A large study published in the “JOSC” examined the impact of two years of classic strength training on change-of-direction tests in young international-level soccer players and found very significant improvements in muscle strength, which translated well to improvements in the specific tests.9

However, the researchers noted that two years of strength training with soccer players would likely improve any athletic ability that uses the leg muscles, regardless of agility. This shows how powerful classic strength training is for athletes, but it also diminishes its specific importance for developing agility.

Now professional Yuval Ashkenazi in his early days with Red Fox building the fundamental strength which will later be used as a weapon

This is not to diminish the importance of plyometric training, of course, which has been researched for nearly 100 years as effective in the art of improving muscular performance. However, since we are focusing on agility, we will concentrate on this component alone.

What about sprint training, as discussed at the beginning of the article? Does it directly help in developing agility? Thirty-six males were examined under a 6-week speed training regimen, which led to significant improvements in their straight-line speed. After cross-referencing with agility test results, to try to find a connection between the increase in speed and improvement in agility times, the researchers could not reach a definitive conclusion that speed equals agility.

The weak correlation between 10-meter sprint times on the left (a clear measure of explosive power) and agility test results on the right in various studies.
data from –https://doi.org/10.1260/1747-9541.10.1.1

Therefore, as mentioned, the improvement in speed for us only serves as a foundation for the real work that will become clearer later. These studies should not be used as an excuse to avoid working on certain qualities, but rather to try to understand the full picture.

Success in the “agility component” is so poorly understood that a large study even concluded that decision-making time on the field (something unrelated to muscular ability) is the main component of the package, more so than the subsequent action .5

This suggests the dominant cognitive ability in agility, as a rugby study concluded that training “response to an attacker” through video clips improved decision-making time from 340 milliseconds to 240 milliseconds6, a very significant improvement . We will expand on the cognitive component in agility training later.

Another large study that also sought a correlation between fitness components and agility found the “secret” in the cognitive component rather than in the muscular components .10

Therefore, unfortunately, evidence of the link between fitness components and the development of agility is very rare, and we will need to focus on the cognitive component along with other factors to fully understand agility.

So, “agility as a mystical art” is perhaps an understatement. The practical mind might ask, “So what’s the bottom line, what’s the best?” but that’s not the right question to ask, as the question itself undermines the complexity of the solution – similar to asking “what’s the best soccer technique training,” which indirectly underestimates the broad world of soccer.

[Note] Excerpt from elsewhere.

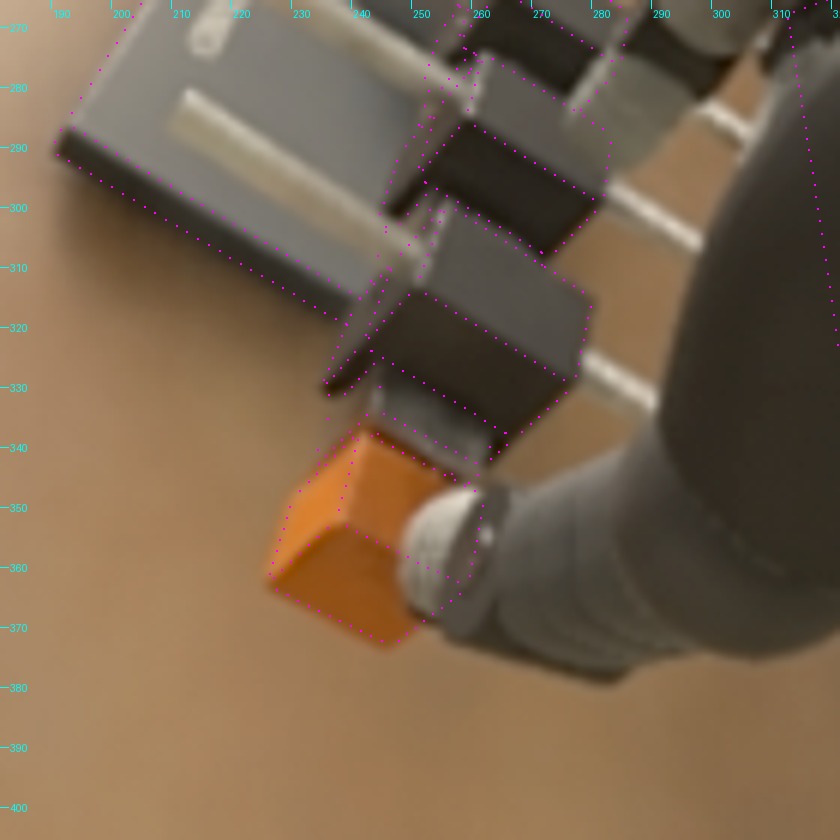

It is my belief that by staying engaged in ongoing discussion, we can avoid potentially erroneous assumptions and find our personal style, connecting our worldview with athletic performance in a harmonious rather than existentially and depressingly manner. However, we will indeed discuss the practicalities of the matter later on, which will satisfy the thirst for practical science.

We must think that the essence of nature is in its composition and wholeness as one, and not in its parts which can never exist separately from the entity to which they belong.

Aristotle

Enter – Agility Endurance

Here too, following the balance paragraph from the previous chapter, I wanted to use an interesting endurance study to derive a theory (which, in my humble opinion, is the correct way for a coach to work with scientific data) and introduce a new term in the field of capability development.

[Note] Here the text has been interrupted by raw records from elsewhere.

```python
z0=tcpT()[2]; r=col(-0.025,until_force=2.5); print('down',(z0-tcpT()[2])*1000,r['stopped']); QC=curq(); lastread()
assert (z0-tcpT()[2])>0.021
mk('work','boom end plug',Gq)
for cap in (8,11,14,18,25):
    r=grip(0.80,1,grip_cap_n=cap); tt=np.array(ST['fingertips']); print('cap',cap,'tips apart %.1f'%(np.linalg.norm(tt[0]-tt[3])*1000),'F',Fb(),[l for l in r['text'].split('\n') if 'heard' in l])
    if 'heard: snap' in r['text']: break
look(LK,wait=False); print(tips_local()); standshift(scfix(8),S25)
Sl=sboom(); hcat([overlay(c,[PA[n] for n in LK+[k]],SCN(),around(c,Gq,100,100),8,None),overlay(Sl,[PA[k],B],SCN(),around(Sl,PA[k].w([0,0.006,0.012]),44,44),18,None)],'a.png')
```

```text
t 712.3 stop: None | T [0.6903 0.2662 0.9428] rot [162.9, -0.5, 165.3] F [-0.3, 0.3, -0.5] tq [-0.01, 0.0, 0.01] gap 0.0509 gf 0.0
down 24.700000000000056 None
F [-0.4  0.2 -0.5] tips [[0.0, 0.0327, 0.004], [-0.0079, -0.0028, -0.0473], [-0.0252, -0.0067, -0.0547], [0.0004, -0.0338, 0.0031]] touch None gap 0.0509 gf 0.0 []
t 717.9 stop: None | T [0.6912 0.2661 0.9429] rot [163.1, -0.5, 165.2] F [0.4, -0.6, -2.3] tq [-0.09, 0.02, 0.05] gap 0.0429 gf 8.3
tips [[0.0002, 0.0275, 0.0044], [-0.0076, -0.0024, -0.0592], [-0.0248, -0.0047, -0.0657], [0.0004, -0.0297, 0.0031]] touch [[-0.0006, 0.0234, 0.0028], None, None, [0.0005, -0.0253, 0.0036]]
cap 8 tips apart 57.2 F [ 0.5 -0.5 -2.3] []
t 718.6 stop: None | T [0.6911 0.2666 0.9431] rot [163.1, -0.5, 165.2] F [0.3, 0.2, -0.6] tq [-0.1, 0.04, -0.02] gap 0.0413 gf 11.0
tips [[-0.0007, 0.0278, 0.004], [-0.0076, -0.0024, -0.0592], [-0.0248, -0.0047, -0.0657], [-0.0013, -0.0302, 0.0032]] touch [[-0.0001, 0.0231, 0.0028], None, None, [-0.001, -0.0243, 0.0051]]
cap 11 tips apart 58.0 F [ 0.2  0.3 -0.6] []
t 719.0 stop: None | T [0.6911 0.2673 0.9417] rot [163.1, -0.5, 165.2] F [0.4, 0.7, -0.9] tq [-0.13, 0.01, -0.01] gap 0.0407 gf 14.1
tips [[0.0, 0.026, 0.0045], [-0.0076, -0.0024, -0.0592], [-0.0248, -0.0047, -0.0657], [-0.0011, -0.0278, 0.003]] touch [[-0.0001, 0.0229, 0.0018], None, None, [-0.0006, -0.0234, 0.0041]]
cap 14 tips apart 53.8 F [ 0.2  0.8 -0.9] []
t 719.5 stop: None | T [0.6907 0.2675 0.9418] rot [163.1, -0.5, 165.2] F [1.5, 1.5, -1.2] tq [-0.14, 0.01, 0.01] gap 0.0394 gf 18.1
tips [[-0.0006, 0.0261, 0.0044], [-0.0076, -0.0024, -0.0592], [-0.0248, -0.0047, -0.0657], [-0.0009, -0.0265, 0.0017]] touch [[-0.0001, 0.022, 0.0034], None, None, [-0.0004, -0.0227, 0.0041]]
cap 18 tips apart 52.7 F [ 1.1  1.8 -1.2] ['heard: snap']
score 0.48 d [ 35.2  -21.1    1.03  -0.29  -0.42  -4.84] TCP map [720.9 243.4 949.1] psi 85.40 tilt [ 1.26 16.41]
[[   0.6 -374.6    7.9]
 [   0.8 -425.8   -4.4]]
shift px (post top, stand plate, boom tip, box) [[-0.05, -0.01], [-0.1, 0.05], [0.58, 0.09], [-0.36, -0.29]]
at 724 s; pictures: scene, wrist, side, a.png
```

I will try to establish a cognitive-endurance connection through tactical training of security forces worldwide, which, like ball games, require both coarse chemical ability and mental/cognitive ability to perform surgical actions under harsh conditions.

A study by the U.S. Air Force showed significant improvements in endurance, memory, visual distinction, reaction time, and selective hearing ability through the installation of agility training instead of traditional military physical training4, which includes running and bodyweight exercises. This indicates the strong connection of agility training to brain processing mechanisms.

If we take this hint, we can even tune endurance training to practice the ability to maintain agility mechanics by extending familiar agility exercises to endurance distances. The coach ensures that agility principles are maintained even under lactic acid (even if with naturally lower power output).

In most cases, the first thing that will happen to athletes under the first drop of lactic acid in an agility exercise is a lazy movement of the foot and toe dominance, followed by lower-than-usual knee transitions and shoulders rising towards the ears.

Illinois Drill – Usually 5x10m but can be extended to 10x40m to enhance agiity endurance

With the right instructions and sufficient insistence, these effects can be significantly delayed, as the technique required for optimal agility does not necessarily require more energy than the flawed technique described. This leaves the technical aspect under chemical fatigue as partly cognitive/mental/faith-based. This means the exercise itself does not matter as much as the insistence/inspiration of the coach to use counter-intuitive techniques (keeping the knee up despite fatigue, etc.).

As we know from group training, a basic station workout that includes 5-6 agility exercises performed in a sequence theoretically targets this agility endurance capability and will indeed improve agility times.11 However, without personal emphasis on the correct mechanics and adapting the exercises so that each individual can discover something about their body, there will be no significant transition to a competitive state, which we will explain later.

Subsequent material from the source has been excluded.